Essas entranhas onipresentes são responsáveis por um método de transportar oxigênio rico em hemolinfa, o equivalente ao sangue em artrópodes e aranhas-do-mar, que é completamente novo à ciência. O time de pesquisa, formado por cientistas de Montana, Havaí e Austrália, determinou que as aranhas-do-mar usam uma forte contração em suas entranhas para mover a hemolinfa (que existe abertamente, e não em vasos sanguíneos) para frente e para trás por meio de seu esguio corpo. O coração da aranha-do-mar bate fracamente e só consegue fazer o sangue fluir em seu pequeno corpo central, então a bomba das entranhas faz o trabalho pesado.

Essa bomba complementa o sistema respiratório da aranha-do-mar, que, sem muita surpresa, também é incrivelmente incomum, e ajuda a resolver algumas perguntas sem respostas sobre como esses animais conseguem existir. As aranhas-do-mar não têm brânquias, em vez disso elas capturam o oxigênio passivamente da água ao redor através da difusão feita por seus exoesqueletos porosos. A maioria das mais de mil espécies de aranha-do-mar é pequenina, muitas vezes menor que a sua unha do mindinho. Mas algumas espécies nas gélidas águas da Antártida podem ficar tão grandes quanto pratos de jantar.

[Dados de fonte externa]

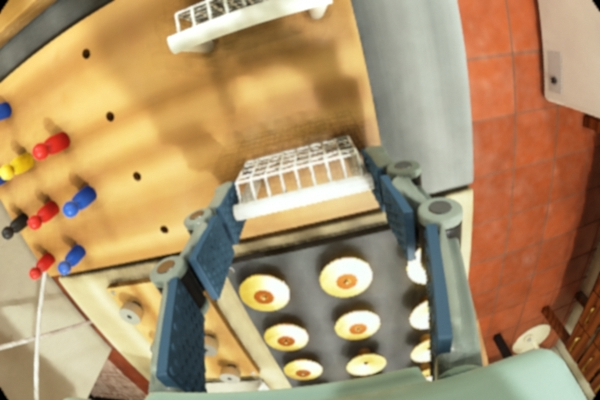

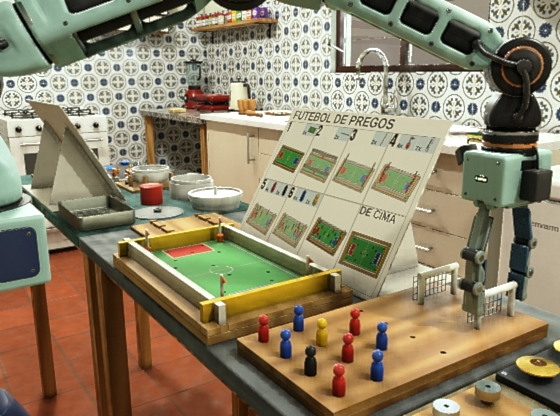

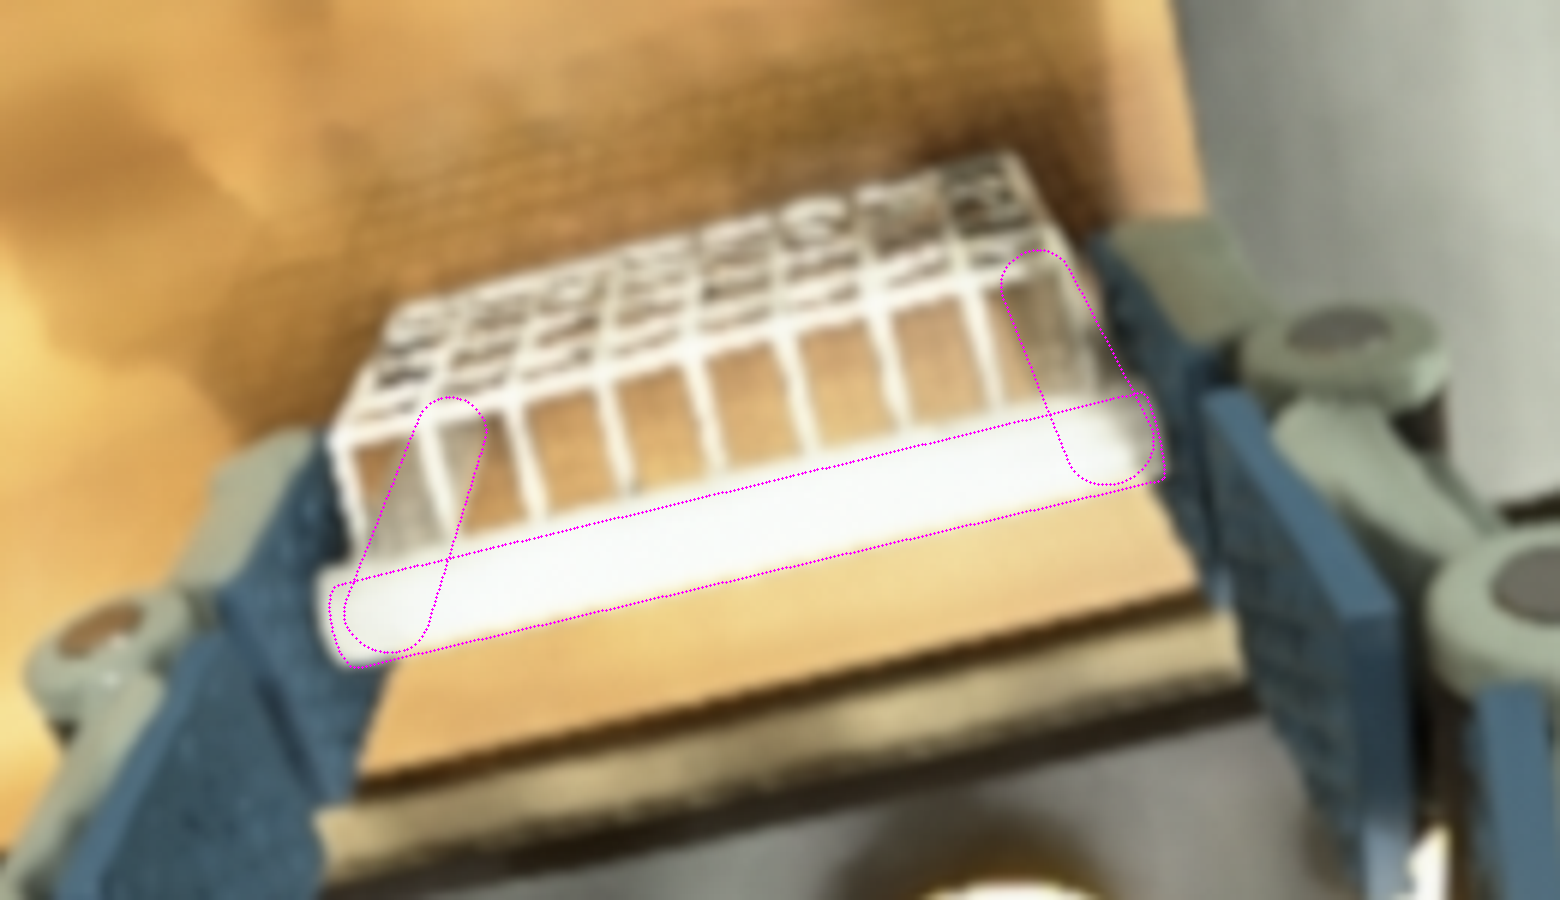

Todo esse volume corporal extra apresenta problemas para o processo de difusão, o que inspirou Woods e seus colegas a explorarem a anatomia desses gigantes para saber como conseguem obter oxigênio suficiente. Após uma recente expedição à estação de pesquisa McMurdo, na Antártida, para estudar esse caso de “gigantismo polar”, o time de pesquisa obteve uma noção de como as aranhas-do-mar conseguem se virar.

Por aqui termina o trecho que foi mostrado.